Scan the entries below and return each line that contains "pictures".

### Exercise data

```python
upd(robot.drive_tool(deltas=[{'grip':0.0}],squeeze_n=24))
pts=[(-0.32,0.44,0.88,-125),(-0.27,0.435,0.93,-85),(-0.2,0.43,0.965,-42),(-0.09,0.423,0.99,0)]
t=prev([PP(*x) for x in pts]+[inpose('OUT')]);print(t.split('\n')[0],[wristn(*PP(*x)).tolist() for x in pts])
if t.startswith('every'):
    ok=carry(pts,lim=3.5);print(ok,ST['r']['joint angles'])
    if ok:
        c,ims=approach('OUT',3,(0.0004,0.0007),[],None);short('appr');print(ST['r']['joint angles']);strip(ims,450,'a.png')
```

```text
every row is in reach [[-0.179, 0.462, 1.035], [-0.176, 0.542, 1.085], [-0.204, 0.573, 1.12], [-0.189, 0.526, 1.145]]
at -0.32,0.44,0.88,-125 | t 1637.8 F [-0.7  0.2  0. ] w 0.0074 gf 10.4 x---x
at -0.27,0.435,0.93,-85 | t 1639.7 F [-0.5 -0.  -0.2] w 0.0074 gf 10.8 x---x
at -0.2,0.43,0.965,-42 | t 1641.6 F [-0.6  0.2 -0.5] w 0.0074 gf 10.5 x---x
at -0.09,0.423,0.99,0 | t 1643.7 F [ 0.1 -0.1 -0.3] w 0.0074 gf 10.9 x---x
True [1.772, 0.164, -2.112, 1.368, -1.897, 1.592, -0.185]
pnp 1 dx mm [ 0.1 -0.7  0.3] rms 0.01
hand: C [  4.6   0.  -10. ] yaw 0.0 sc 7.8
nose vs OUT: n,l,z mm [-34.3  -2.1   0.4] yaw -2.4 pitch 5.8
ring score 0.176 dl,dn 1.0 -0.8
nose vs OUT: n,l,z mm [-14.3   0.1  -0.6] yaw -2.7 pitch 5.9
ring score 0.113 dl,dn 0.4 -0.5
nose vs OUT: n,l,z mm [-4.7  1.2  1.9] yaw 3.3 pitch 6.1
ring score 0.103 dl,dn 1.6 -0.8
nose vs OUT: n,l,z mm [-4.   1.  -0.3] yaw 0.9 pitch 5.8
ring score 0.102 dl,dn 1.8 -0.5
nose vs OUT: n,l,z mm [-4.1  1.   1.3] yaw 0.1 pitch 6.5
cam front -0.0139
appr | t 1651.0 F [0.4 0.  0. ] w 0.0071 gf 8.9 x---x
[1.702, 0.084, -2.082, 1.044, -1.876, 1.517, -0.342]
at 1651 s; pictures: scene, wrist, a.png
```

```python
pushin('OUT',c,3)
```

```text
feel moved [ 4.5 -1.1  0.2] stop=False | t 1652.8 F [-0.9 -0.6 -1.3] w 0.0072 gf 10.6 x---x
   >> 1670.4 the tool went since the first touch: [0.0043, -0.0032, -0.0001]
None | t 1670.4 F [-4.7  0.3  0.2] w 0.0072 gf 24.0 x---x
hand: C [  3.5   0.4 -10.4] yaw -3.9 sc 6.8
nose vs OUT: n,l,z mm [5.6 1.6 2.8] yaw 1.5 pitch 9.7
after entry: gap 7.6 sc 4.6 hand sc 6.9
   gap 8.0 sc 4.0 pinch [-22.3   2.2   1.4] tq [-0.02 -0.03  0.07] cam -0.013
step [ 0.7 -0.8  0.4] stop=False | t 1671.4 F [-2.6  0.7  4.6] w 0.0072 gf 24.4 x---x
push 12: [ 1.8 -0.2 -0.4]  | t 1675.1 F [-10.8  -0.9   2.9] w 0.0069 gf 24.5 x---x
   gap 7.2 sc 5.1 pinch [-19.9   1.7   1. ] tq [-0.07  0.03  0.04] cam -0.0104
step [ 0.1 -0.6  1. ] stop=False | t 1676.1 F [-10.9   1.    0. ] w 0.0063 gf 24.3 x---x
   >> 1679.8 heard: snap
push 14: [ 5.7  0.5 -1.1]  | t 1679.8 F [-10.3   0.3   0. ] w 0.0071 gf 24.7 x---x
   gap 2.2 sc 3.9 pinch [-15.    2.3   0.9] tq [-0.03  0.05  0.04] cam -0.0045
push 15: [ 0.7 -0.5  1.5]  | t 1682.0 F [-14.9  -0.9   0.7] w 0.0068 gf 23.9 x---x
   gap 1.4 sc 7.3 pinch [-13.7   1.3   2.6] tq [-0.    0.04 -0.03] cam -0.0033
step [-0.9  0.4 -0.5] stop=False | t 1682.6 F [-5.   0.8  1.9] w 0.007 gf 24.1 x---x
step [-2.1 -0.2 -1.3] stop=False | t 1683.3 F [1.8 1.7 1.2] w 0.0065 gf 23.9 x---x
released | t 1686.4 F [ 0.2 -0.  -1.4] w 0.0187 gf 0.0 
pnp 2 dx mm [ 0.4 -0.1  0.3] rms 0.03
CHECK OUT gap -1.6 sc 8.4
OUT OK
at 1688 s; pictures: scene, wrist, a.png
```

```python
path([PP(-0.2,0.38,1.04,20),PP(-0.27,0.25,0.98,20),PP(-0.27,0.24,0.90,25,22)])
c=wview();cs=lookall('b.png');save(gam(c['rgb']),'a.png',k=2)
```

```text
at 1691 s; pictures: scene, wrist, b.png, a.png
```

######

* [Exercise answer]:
at 1651 s; pictures: scene, wrist, a.png
at 1688 s; pictures: scene, wrist, a.png
at 1691 s; pictures: scene, wrist, b.png, a.png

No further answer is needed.